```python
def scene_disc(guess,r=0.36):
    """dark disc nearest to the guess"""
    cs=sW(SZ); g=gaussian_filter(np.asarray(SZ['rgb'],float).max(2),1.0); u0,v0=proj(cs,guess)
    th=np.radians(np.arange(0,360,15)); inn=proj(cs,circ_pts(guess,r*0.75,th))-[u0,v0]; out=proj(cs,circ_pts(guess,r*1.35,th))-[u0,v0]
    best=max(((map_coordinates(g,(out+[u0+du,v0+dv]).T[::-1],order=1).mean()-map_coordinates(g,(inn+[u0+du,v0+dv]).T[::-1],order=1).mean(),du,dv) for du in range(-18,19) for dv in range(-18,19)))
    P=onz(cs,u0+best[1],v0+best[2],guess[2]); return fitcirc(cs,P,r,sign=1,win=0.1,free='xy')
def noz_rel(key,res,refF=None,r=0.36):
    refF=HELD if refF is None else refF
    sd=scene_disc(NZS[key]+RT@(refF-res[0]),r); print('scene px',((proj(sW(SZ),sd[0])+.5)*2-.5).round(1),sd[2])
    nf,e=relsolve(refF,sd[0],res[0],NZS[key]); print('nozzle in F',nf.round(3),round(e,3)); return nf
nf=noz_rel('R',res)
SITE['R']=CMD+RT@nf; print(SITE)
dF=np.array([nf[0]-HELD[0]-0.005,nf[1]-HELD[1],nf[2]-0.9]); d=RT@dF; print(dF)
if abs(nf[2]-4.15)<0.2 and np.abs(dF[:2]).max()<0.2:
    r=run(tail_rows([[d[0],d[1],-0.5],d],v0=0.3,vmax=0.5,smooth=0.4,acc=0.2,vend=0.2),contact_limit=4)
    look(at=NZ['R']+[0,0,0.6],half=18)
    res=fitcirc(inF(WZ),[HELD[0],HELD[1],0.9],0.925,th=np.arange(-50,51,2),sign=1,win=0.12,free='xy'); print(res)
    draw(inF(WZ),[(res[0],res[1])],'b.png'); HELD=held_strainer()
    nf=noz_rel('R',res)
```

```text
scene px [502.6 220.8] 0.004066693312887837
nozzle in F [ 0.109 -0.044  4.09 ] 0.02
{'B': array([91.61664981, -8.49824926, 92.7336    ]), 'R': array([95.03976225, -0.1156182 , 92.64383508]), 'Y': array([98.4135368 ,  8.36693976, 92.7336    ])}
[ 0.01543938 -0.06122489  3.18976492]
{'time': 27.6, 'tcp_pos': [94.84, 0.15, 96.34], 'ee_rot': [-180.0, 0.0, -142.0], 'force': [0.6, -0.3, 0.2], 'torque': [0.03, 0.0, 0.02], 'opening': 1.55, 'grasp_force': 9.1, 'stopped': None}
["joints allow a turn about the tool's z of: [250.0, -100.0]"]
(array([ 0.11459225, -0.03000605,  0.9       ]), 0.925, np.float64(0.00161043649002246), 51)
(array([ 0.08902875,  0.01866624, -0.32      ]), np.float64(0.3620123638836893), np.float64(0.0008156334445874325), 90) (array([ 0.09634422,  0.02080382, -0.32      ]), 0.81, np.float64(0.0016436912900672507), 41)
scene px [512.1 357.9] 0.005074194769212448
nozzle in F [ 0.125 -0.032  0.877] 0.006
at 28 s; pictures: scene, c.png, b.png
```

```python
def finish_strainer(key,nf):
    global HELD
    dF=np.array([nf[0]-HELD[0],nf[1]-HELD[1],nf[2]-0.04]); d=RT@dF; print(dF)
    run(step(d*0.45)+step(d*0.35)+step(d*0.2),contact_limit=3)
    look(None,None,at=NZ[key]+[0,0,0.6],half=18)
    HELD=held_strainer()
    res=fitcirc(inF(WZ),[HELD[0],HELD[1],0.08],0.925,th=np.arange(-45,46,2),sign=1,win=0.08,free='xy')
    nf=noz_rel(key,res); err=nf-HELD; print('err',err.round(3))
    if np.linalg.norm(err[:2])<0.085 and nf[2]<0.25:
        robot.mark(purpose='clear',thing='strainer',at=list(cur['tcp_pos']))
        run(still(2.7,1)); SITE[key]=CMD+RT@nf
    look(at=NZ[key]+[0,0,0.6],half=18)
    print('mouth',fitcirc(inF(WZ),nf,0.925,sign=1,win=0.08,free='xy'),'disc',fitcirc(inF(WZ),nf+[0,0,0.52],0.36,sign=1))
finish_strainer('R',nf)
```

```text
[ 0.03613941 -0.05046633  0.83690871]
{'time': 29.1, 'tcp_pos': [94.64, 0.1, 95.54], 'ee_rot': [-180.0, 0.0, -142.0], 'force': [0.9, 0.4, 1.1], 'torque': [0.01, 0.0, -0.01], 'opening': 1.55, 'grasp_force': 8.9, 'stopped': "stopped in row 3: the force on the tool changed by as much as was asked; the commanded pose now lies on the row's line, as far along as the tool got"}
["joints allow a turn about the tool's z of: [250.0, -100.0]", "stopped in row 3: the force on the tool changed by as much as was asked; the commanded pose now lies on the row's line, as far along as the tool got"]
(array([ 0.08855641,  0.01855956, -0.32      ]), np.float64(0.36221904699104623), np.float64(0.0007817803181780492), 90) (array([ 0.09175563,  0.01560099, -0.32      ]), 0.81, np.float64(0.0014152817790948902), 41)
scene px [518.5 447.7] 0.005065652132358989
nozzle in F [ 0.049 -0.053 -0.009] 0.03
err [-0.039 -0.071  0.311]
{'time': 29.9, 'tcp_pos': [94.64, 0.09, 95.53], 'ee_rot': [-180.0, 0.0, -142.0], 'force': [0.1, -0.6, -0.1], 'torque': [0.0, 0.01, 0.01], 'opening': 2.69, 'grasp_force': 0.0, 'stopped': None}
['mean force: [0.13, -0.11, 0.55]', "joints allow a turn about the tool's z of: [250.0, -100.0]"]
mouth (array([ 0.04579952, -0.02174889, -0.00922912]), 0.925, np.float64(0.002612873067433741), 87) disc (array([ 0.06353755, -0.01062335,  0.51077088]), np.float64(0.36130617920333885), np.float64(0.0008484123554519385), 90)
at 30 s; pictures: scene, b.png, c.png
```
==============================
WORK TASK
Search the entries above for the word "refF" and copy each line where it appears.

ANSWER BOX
def noz_rel(key,res,refF=None,r=0.36):
    refF=HELD if refF is None else refF
    sd=scene_disc(NZS[key]+RT@(refF-res[0]),r); print('scene px',((proj(sW(SZ),sd[0])+.5)*2-.5).round(1),sd[2])
    nf,e=relsolve(refF,sd[0],res[0],NZS[key]); print('nozzle in F',nf.round(3),round(e,3)); return nf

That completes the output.